Levure pour bière de millet

De l’alphabétisation à l’élevage des chèvres, les projets répondent au plus près aux besoins de groupes de femmes très divers. Exemples d’initiatives menées dans le sud du Tchad.

Prenez un sac de riz, cherchez un endroit ombragé pour le semis, étendez une bâche en plastique sur le sol, répandez-y les grains et arrosez généreusement. Puis attendez, arrosez et patientez de nouveau quelques jours – jusqu’à ce que les semences arborent un beau vert brillant – et déplacez le tout au soleil. L’herbe se transforme alors en paille en l’espace de quelques heures, sous les yeux attentifs de paysannes telles qu’Elizabeth Lundi. Mais pas n’importe quelle paille: celle-ci sert de levure pour la fameuse bière de millet fabriquée par les femmes de la région. Cette précieuse matière première, Elizabeth Lundi la vend régulièrement en ballots au marché hebdomadaire de Kélo, une petite ville proche de son village.

Formées à la gestion

«Proche» est une façon de parler: Elizabeth parcourt à pied les 13 kilomètres qui la séparent de Kélo. Elle se met en route dès l’aube, paille sur la tête. En revanche, les arachides, trop lourdes, sont charriées par un attelage de boeufs. «Mais cela a un coût», indique-t-elle: 1000 francs CFA par sac, l’équivalent de deux francs environ. Or Elizabeth se doit d’être une comptable vigilante: sur la petite marge qu’elle peut espérer tirer des arachides pilées, chaque centime a son importance. Mais avec la levure pour la bière demillet, elle a déjà récupéré 25% du prix de revient.

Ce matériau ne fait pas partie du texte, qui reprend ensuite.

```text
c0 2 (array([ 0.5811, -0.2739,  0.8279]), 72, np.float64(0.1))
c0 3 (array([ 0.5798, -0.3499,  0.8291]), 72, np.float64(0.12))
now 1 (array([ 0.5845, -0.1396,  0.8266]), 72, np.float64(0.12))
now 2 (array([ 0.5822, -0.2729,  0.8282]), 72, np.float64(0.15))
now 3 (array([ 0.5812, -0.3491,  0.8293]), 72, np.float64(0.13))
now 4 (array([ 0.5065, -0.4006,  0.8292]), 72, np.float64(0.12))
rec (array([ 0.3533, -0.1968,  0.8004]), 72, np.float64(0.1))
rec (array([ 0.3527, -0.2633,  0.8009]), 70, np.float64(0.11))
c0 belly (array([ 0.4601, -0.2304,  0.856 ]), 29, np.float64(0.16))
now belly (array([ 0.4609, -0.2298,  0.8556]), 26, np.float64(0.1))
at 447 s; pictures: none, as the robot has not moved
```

Elizabeth Lundi, 40 ans, est une vraie femme d’affaires. Elle doit cette compétence à un cours dispensé par l’organisation partenaire de SWISSAID, ainsi qu’à l’expérience et à une bonne intuition en termes d’offre et de demande.

Une aide pour chacune

Le projet, mené dans 39 villages de la région, comprend des mesures trèsdiverses. Ainsi, des cours d’alphabétisation et d’agriculture sont proposés dans l’un, tandis que dans un autre, on forme des veuves à l’élevage de chèvres afin de les rendre indépendantes.

Elizabeth Lundi a non seulement profité de différents enseignements, mais elle a aussi obtenu un prêt de 10'000 francs CFA, soit environ 20 francs, qu’elle a remboursé en deux mois et qui lui a permis de se lancer. Aujourd’hui, d’autres membres de son groupe bénéficient du fonds de crédit, dont les femmes discutent régulièrement. Le taux de remboursement est proche de 100 %. Un succès incontestable!

Contribuer aux dépenses de la famille

Cet argent est indispensable car la vie est chère. Grâce à son activité, Elizabeth Lundi a pu payer les frais de scolarité et les cahiers de ses neveux et de ses nièces, ainsi qu’une visite chez le médecin et du savon. Sans oublier un uniforme scolaire, qui coûte à lui seul 5000 francs CFA, soit dix francs.